Aşağı gölün etrafında geçmişten gelen şehir sarayı, çeşitli
Hindu tapınaklarına ait ghatlar günümüzde de turistik yapıların eklenmesine
vesile olmuş. Göl gözlemlediğim kadarıyla çok derin değil. Bol yosunlu ve
bulanık suyuna rağmen dibini görebilmemizi derinliğinin azlığına bağlıyorum.
Buna karşın Bond filmlerinden octopussy göldeki, günümüzün
oteli tarihin ise göl sarayının içerisinde çekilmiş. Zaten şehirdeki hostellerin
önemli bir kısmı her akşam bu filmi göstermekte. Jag Nivas denilen adacığın
tamamını kaplayan otel Hindistan'ın en pahalı otellerinden biri olmasına rağmen
balayı çiftlerinin en fazla tercih ettiği yerlerden birisi imiş. Buna karşın
eski tapınağın olduğu ve bizimde tekne ile ulaştığımız Jag Mandir de ise eski
bir tapınak bulunmakta. Restoran olarak işletilen küçük kısımda ise iki
odacıkta geçmişe ait unsurlar sergilenip bilgi veren panolar yerleştirilmiş.
Rivayete göre Şah Cihan babasıyla ters düşüp yaptığı çatışmayı
da kaybedince Udailere sığınıp bu adada bir müddet ikamet etmiş. Hatta buradaki
tapınaktan etkilenerek Tac Mahal'in bu şekilde olmasına karar vermiş. Eğer
öyleyse Şah Cihanda sağlam bir hayal gücü varmış denilebilir.
Adada bizde vakit geçiriyoruz. Akşam bir etkinlik yapılacak
sanırım. İnsanlar harıl harıl hazırlanıyorlar. Hindistan'da insanlar sizi görünce
ya yapışıyorlar ya da orada hiç olmamışsınız gibi davranabiliyorlar.
Adadan döner dönmez direkt olarak şehir sarayına geçtik. Dışarıdan
güzel bir görünümü olan yapının içerisine girince hayallerimiz yıkıldı.
Tablolar vb ile duvarlar kapatılmış. Asıl konu Udaipur hükümdarlarının
Babürlülerle yaptıkları savaşlar ve elbette ki zaferleri. Ama İngilizlere karşı
bir mücadeleye, direnişe dair bir işaret yok. Dahası sarayı turlarken
uğradığınız odalardan birinde şehri yöneten İngiliz valilerin resim ve fotoğrafları
da sergileniyor. Rajalar, İngilizler için bizi sarayımızdan etmesin de ne halka
ne halt ederse etsin ilkesini tercih etmiş.
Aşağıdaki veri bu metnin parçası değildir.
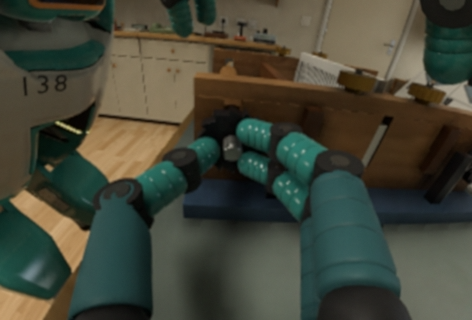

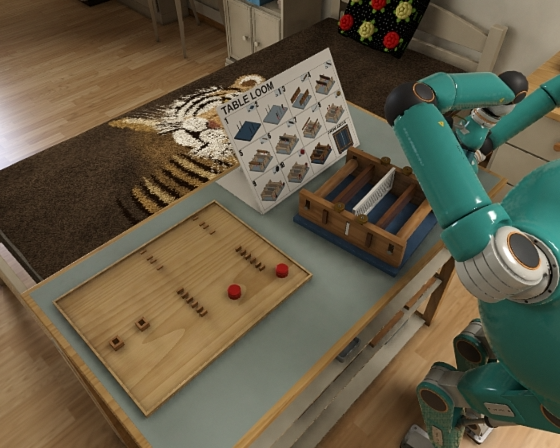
Dillere destan Moti Mahal (inci odası) vb gibi yerler ise
İran'da –özelikle de Şiraz'da- çok daha kaliteli ve işçilikli örneklerini
gördüğüm için beni pek etkilemedi. Araca atlayarak yukarı göl olan Fateh Sagar
‘a geçtik.
Buradaki gölün en önemli atraksiyonu içerisindeki gözlemevi.
Ben tarihi, jantar mantarlar benzeri bir şeyler beklerken ufak tefek bir şey
görünce burada da hayal kırıklığına uğradım. Şoförümüz Chandra ‘yı gönderip
kendi başımıza şehrin ara sokaklarına dalıp keşfetmeye koyulduk.
Udaypur ‘un tarihi kısmı hoş. Belki de bu hoşluğu sağlayan
en önemli neden göllerin varlığı. Yoksa teker teker ele alındığında şehrin içinde
görülen yapılar Racastan'ın diğer yörelerindeki benzerlerinden pek farklı değil.
Ara sokaklarda sağlam bir şekilde dolandık.
İnsan bir şeye kanalize olduğunda bazı etkenleri göz ardı
edebiliyor. Öyle ki, güneş altında saatlerce dolanmaktan dayak yemiş gibi
olmuşuz. Odanın serinliği bile uzun süre bizi kendimize getirmeyi başaramadı.